If You Duplicate A Weapon In An Online World, Is It Copyright Infringement?

from the sort-this-sucker-out dept

It seems like we've had a bunch of stories recently about how the wild west of online virtual worlds is bleeding over into the real world courts. As we've said since these issues first came to light, it's a bad idea to take these disputes into a real court. Games need to figure out ways to deal with in-game issues in the game. Otherwise it raises all sorts of problematic legal situations (for example, if defrauding, robbing, killing others is a part of the game, then why is it a legal matter?). However, as each new case comes up, different legal issues are raised. The latest one is in China, where a couple years ago there was a lawsuit over a duplicate magic sword. When the game company realized the sword was an "illegal" duplicate, it deleted it. However, the scammer had already sold the duplicate sword, so the person who paid for it felt cheated and sued the gaming company. Again, it seemed like there were reasonable solutions to this within the game, and without resorting to court.

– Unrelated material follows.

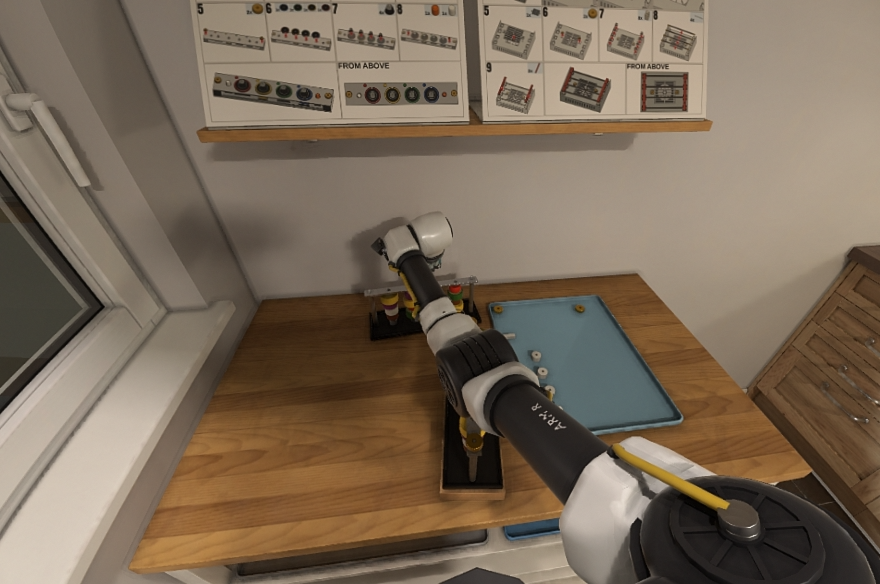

However, questions of duplicate magic swords in China are back on the discussion board today, as someone (anonymously) has pointed us to a case (which may actually be related to that original case) where three men have been tried for selling duplicate weapons in the game. Here's where it gets tricky, though. The men are being charged with copyright infringement. They made a bunch of copies of highly valuable in-game weapons, and were able to sell them for a profit of about $250,000. Apparently, this helped destabilize the world, as there were so many of these weapons which only the top players were supposed to possess. Still, this raises a number of interesting legal issues. Those involved aren't being charged with fraud, but copyright infringement -- which actually makes a little bit more sense, since they did make copies of digital goods they were unauthorized to copy and distribute. Still, again, it seems like an issue that should be solved within the game. The game can take away the weapons, and while that represents a loss to the players who paid for them, those players broke the rules in obtaining the weapons anyway. Also, we'd assume that since the game involves weapons, it's likely that players could lose weapons in a fight anyway -- so obtaining any such virtual good came with associated risks. Of course, after getting sued the last time the company deleted duplicate magic swords, perhaps they figured deleting these weapons would represent a huge legal headache.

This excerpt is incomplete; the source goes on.